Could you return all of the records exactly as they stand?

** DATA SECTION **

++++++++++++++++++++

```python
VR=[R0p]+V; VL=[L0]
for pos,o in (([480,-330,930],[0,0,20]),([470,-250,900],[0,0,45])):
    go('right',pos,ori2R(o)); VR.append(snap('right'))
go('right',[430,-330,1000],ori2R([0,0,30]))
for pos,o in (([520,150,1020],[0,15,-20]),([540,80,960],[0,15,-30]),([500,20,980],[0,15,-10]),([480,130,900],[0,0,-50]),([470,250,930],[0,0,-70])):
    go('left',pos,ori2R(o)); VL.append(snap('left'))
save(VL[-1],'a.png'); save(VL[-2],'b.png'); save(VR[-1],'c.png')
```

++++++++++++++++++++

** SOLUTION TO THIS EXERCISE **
```python
VR=[R0p]+V; VL=[L0]
for pos,o in (([480,-330,930],[0,0,20]),([470,-250,900],[0,0,45])):
    go('right',pos,ori2R(o)); VR.append(snap('right'))
go('right',[430,-330,1000],ori2R([0,0,30]))
for pos,o in (([520,150,1020],[0,15,-20]),([540,80,960],[0,15,-30]),([500,20,980],[0,15,-10]),([480,130,900],[0,0,-50]),([470,250,930],[0,0,-70])):
    go('left',pos,ori2R(o)); VL.append(snap('left'))
save(VL[-1],'a.png'); save(VL[-2],'b.png'); save(VR[-1],'c.png')
```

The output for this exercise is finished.